Existem duas expressões que norteiam a nossa VIDA: “Sonhar é a nossa Missão” e “As portas do futuro estão abertas para quem sabe empurrá-las”.

A recém-criada Associação Quatro Corações nasceu como resposta de um grupo de amigos que tem estas duas expressões no seu DNA.

Agrupa artistas, desportistas e pessoas da sociedade que, no individual e em março de 2020, não encontravam formas de apoiar as pessoas em maior dificuldade nesse momento particular de COVID 19, e que decidiram encontrar a solução dentro de um projecto colectivo.

Para tal utilizaram um guião, recorrendo ao exemplo francês da Associação “RESTOS DU COEUR”. Há mais de 30 anos, no Inverno de 1985, um grupo de amigos decidiu lançar o desafio de fornecer 300.000 refeições quentes aos mais necessitados. O resultado foi o fornecimento de mais de 3 milhões de refeições.

Passadas mais de três décadas, além de não ter desaparecido, essa mesma Associação está firme e forte no combate à desigualdade. Em 2019, forneceu mais de 130 milhões de refeições quentes, contou com a colaboração de 75.000 voluntários e movimentou cerca de 200 milhões de euros.

A associação “RESTOS DU COEUR” apadrinha o nosso projecto 4 corações.

Os “quatro corações” representam a vossa missão. É possível descrever cada um deles e a forma como está prevista o seu funcionamento/desenvolvimento?

Os Quatro Corações representam os quatro pilares de intervenção social associados à nossa missão, ou seja (1) Resposta Alimentar, (2) Saúde, (3) Educação e (4) Alojamento.

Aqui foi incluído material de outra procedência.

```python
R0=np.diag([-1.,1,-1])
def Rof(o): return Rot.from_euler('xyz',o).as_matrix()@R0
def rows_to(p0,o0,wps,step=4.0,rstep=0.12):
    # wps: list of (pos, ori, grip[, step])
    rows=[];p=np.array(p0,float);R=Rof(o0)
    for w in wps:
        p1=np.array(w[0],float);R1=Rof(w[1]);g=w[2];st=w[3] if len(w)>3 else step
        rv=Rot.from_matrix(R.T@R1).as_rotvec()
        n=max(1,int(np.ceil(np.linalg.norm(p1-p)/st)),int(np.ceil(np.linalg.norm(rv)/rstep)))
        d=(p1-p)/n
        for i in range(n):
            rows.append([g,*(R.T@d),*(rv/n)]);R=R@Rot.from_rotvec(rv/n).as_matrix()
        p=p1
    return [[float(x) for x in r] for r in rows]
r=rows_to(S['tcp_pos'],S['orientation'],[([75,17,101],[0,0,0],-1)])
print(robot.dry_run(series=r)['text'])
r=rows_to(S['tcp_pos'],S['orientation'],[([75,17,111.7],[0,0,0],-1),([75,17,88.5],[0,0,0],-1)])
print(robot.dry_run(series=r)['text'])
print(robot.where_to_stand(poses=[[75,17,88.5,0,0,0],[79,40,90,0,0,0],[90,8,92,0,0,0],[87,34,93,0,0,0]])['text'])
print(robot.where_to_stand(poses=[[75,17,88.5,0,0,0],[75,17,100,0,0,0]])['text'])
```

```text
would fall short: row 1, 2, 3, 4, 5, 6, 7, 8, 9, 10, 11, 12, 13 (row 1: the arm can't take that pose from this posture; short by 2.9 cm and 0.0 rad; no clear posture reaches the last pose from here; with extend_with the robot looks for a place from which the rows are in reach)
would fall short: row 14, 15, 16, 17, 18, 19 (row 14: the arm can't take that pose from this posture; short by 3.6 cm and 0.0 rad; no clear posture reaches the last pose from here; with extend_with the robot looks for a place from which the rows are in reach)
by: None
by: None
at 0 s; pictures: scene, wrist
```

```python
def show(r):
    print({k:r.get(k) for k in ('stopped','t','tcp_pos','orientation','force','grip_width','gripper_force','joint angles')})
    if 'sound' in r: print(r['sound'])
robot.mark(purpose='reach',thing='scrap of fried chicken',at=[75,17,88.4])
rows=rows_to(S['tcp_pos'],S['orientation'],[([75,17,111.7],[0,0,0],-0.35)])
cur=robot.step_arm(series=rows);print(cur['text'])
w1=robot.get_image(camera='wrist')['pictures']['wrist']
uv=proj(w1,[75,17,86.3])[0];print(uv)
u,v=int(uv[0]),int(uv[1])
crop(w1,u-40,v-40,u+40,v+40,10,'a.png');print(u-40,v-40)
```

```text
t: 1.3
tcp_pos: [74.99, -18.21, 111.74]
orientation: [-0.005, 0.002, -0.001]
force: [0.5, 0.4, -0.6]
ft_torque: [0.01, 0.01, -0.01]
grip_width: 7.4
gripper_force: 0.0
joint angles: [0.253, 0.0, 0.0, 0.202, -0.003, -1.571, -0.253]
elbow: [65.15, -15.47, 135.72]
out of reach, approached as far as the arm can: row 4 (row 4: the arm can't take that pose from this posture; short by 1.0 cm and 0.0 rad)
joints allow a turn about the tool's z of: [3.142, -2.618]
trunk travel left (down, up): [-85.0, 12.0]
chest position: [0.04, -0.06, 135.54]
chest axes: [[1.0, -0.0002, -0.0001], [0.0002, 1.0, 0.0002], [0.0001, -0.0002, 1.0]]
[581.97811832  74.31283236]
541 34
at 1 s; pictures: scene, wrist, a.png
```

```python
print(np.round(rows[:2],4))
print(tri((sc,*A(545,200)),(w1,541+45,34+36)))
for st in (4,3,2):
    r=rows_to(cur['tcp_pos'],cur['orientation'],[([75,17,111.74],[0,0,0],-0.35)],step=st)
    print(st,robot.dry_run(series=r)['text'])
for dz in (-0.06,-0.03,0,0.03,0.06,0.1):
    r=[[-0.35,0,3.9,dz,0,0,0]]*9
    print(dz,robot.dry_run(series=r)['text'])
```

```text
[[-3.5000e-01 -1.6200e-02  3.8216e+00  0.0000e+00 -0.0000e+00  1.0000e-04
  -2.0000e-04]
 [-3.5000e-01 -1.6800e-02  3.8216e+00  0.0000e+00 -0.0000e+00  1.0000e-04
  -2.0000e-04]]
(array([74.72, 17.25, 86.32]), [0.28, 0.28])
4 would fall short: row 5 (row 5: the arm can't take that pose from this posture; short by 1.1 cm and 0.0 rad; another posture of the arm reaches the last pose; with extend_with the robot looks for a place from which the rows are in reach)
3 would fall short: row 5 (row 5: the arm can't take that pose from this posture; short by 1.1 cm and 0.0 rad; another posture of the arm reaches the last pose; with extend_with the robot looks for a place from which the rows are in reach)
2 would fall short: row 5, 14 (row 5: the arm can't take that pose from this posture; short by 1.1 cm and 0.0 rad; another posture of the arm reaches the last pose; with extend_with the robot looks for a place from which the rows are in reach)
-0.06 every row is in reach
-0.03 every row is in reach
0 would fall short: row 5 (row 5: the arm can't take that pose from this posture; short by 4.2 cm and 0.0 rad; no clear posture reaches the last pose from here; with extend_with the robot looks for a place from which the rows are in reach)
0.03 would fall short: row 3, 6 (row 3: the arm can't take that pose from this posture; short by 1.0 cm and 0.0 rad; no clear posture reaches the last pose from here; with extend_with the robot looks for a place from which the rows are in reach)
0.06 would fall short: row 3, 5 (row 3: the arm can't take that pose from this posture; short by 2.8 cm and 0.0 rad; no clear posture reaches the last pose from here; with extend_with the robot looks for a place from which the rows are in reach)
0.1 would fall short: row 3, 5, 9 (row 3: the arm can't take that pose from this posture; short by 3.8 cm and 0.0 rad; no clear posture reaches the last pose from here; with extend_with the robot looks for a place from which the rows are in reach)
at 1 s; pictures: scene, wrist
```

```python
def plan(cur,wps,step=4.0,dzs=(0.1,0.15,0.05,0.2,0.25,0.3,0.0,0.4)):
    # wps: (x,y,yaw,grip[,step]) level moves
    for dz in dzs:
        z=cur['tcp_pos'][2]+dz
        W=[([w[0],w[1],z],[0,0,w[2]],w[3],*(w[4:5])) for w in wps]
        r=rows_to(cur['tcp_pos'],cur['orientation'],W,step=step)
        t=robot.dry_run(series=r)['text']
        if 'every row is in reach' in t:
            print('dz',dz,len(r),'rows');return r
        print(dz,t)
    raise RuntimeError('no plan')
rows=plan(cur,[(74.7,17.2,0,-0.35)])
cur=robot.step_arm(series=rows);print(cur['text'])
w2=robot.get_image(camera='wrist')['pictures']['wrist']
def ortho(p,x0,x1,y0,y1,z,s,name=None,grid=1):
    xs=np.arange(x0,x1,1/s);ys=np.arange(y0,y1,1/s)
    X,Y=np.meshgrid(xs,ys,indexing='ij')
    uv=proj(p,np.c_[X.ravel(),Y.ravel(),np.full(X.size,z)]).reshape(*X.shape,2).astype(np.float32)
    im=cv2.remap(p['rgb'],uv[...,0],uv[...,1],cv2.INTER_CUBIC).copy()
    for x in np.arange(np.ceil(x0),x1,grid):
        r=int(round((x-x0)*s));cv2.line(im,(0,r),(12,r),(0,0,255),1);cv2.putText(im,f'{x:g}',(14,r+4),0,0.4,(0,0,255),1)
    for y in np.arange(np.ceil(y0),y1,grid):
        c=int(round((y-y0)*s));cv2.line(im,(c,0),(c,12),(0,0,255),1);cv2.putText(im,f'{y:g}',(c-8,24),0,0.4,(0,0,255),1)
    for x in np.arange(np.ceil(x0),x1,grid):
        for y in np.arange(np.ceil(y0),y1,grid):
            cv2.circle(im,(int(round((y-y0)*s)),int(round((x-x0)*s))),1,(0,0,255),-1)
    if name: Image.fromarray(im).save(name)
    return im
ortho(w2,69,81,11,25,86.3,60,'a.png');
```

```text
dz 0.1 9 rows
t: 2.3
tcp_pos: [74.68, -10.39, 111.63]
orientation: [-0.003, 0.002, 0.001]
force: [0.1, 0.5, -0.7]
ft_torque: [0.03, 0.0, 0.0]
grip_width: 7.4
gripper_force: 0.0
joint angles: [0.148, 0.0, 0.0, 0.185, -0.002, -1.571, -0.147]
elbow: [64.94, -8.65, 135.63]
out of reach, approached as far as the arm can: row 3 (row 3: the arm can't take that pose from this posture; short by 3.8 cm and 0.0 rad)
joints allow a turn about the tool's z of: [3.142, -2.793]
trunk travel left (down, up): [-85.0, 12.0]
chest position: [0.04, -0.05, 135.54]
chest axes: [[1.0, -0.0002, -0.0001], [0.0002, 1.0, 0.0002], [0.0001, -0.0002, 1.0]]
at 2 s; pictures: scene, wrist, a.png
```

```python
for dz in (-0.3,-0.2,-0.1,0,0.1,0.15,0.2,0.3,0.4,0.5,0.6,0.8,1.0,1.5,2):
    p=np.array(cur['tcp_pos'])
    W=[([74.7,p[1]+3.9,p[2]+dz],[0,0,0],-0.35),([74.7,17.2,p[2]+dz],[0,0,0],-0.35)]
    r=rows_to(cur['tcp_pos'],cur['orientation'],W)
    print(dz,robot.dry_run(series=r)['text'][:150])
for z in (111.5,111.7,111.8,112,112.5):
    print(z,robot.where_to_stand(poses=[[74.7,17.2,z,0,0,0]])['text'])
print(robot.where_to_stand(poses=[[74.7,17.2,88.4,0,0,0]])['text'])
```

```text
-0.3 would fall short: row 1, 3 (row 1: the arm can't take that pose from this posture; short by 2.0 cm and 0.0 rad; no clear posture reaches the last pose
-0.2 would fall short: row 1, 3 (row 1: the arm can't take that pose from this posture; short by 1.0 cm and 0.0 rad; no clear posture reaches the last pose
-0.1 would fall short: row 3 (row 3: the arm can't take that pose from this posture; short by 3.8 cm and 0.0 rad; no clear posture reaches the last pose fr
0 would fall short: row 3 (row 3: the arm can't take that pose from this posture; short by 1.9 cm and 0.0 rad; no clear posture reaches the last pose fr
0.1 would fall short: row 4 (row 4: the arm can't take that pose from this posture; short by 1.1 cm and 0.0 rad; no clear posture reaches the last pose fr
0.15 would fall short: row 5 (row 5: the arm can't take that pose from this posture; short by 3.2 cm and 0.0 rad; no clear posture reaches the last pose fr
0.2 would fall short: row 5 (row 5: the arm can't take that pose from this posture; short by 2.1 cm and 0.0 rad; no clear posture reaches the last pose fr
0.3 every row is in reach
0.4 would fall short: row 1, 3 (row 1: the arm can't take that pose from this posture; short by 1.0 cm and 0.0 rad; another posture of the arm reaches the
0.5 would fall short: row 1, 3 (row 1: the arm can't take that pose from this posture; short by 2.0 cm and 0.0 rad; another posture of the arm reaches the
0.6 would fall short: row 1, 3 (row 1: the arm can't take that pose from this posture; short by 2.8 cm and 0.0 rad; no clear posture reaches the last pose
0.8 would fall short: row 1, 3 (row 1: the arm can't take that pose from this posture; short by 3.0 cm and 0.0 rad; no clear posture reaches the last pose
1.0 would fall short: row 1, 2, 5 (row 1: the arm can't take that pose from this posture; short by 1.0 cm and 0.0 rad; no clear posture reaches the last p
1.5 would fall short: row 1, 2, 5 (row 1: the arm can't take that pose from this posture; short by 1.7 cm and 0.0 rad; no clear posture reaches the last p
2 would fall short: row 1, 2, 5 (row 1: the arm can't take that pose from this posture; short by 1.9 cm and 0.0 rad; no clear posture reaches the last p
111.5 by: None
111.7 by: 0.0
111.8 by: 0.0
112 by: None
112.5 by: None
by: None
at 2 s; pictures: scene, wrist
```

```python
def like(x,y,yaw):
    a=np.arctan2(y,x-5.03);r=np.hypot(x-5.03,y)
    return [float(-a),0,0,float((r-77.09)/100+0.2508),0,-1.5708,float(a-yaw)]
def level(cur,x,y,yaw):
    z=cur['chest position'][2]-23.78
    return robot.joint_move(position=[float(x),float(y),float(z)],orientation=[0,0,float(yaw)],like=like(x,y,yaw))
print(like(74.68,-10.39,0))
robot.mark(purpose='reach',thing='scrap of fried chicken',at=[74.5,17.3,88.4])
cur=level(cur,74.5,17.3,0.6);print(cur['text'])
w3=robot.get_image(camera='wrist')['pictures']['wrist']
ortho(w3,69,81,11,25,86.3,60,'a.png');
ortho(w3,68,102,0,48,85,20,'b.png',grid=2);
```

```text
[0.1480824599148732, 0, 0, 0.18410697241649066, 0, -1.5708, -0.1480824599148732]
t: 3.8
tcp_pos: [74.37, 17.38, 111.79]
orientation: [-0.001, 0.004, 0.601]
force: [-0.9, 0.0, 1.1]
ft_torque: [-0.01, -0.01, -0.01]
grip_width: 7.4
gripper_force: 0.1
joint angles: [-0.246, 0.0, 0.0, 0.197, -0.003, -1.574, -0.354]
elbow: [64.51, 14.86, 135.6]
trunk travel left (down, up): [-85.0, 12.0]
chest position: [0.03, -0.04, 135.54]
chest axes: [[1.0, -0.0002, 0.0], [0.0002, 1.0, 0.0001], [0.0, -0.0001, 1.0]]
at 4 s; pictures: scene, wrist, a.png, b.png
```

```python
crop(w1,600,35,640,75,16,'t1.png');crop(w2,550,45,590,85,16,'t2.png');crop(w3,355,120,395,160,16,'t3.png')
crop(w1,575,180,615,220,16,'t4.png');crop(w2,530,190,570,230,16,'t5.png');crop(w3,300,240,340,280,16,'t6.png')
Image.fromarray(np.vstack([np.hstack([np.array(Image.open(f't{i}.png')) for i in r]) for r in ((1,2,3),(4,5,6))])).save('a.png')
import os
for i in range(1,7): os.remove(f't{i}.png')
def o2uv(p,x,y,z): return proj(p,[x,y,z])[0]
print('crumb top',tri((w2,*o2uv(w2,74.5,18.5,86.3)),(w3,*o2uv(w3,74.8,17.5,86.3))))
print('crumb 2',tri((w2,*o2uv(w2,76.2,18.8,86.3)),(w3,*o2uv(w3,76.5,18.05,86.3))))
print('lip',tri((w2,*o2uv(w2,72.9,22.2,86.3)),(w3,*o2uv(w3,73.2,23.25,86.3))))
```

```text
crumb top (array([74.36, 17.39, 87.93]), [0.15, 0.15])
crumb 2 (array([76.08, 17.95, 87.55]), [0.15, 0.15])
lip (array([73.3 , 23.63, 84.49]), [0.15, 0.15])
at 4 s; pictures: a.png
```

Resposta Alimentar: Instalando/recuperando cozinhas sociais para permitir aos voluntários, que denominamos “Cozinheiros do Coração”, cozinharem/distribuírem diariamente centenas de refeições quentes para dois tipos de público: (a) associações sociais de solidariedade social que são confrontadas com um forte acréscimo de pedidos e (b) público “envergonhado”, normalmente de classe média, para o qual esta ajuda diária permite pagar as suas outras despesas fixas;

Saúde: Participando de um projecto piloto, na área da Saúde Mental, envolvendo a Câmara Municipal de Olhão, a Universidade do Algarve e a Ordem dos Psicólogos. O produto final será um aplicativo digital que permitirá a uma população carenciada uma consulta de psicologia por acesso remoto.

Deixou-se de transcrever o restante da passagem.